Based on this record, we cannot say that these facts meet the high bar required to affirm a dismissal with prejudice under Rule 41(b) because there is no clear record of delay or contumacious conduct by Cherry. The dismissal with prejudice was based on Cherry's failure to comply with two district court orders, but we have repeatedly emphasized that a plaintiff's failure to comply with "a few court orders" does not meet this standard. Berry, 975 F.2d at 1191 n.6 (citing cases). In addition, based on the short period of time—less than two months—between removal of Cherry's complaint and its dismissal, we cannot say Cherry had a clear record of delay. Delay generally only warrants dismissal with prejudice if it is "longer than just a few months" and is "characterized by `significant periods of total inactivity.'" Millan v. USAA Gen. Indem. Co., 546 F.3d 321, 326-27 (5th Cir. 2008) (quoting McNeal v. Papasan, 842 F.2d 787, 791 (5th Cir. 1988)). In addition, nothing in the record indicates that Cherry's noncompliance was due to anything other than, at worst, mere negligence, a level of culpability that does not warrant dismissal with prejudice. Coleman, 745 F.3d at 767; Millan, 546 F.3d at 327. To the extent the district court found otherwise, this was clear error.

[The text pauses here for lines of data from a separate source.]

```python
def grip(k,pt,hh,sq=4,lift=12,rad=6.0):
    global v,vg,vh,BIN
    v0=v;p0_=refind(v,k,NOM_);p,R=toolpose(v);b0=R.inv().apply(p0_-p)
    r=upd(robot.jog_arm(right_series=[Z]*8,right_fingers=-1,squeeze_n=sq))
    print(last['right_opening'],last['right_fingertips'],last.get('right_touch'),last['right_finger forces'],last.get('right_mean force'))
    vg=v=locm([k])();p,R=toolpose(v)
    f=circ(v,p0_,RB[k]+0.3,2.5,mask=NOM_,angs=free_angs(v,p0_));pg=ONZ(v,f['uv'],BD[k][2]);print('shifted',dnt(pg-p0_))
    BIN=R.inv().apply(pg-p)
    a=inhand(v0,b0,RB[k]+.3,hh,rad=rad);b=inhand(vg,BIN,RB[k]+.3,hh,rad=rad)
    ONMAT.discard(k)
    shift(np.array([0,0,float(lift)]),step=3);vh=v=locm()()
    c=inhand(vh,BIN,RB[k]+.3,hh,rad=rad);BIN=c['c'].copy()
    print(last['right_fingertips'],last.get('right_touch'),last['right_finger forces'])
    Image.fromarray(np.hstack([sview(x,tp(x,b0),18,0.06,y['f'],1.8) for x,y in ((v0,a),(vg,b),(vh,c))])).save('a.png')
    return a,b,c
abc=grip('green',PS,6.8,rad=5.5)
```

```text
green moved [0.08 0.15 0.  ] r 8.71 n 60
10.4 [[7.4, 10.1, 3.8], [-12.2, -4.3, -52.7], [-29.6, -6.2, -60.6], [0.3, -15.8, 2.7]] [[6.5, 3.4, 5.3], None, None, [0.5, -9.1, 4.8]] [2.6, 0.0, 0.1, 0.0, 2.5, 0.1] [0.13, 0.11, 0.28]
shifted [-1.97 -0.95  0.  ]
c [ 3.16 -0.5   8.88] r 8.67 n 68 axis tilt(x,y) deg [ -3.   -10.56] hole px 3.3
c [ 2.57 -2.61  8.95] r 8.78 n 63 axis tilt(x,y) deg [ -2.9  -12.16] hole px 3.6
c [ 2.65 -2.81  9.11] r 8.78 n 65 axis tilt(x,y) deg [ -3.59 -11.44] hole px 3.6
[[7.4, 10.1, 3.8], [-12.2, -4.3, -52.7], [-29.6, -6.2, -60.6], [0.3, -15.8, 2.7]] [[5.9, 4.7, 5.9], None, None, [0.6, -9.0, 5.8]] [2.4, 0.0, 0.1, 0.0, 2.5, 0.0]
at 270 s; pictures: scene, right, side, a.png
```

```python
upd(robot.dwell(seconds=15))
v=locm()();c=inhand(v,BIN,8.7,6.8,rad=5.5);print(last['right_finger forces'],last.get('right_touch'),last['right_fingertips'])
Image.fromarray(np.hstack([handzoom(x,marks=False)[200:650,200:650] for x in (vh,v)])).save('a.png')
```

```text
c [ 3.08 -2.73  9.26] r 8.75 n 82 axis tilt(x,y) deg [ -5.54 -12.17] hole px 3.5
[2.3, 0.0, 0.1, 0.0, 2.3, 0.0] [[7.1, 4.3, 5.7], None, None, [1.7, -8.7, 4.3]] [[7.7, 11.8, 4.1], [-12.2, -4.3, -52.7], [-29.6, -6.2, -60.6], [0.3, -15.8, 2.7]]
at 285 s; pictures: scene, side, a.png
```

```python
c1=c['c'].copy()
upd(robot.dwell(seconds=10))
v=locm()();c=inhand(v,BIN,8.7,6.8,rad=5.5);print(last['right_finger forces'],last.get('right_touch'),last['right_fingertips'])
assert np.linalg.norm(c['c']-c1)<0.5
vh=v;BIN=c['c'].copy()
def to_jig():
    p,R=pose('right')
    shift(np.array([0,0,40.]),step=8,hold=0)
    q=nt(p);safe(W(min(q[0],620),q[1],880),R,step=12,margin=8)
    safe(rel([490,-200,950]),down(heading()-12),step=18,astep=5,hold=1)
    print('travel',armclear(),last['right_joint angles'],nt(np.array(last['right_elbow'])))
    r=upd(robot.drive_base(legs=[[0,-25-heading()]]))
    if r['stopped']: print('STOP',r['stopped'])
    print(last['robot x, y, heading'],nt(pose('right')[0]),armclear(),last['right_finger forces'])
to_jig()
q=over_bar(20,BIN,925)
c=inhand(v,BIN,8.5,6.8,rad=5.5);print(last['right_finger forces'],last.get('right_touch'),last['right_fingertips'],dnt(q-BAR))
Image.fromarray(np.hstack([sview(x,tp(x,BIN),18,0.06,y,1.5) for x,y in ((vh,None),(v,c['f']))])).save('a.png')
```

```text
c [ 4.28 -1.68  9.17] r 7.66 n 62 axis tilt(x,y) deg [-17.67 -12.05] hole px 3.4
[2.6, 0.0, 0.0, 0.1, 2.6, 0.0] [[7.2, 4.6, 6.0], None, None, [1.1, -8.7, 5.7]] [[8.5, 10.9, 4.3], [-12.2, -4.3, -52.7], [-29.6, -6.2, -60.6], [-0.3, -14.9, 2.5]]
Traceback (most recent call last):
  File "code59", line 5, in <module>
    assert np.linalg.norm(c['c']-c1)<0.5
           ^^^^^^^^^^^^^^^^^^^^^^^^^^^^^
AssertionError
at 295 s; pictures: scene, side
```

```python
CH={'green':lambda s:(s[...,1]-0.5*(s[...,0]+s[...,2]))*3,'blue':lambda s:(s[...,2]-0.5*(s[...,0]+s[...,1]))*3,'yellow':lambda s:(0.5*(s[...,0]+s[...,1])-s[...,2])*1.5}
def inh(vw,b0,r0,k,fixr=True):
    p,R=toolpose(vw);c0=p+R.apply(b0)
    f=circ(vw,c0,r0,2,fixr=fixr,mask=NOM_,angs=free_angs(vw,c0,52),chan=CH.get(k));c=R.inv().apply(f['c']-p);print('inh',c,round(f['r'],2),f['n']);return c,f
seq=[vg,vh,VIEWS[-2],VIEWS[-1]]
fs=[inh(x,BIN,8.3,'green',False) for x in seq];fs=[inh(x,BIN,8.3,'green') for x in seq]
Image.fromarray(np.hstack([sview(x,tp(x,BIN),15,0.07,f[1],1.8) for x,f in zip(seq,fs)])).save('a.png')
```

This conclusion is bolstered by the fact that Cherry's counsel's affidavit indicated that he took full responsibility for the error and evinced an intent to comply with all future court orders. Finally, we note that none of the aggravating factors that we generally require for affirmance of dismissal with prejudice under Rule 41(b) are present here, nor did the district court discuss any of them.
Because the record is devoid of any clear record of delay or contumacious conduct by Cherry, the district court abused its discretion in dismissing Cherry's complaint with prejudice. We VACATE the judgment of the district court and REMAND the case for further proceedings.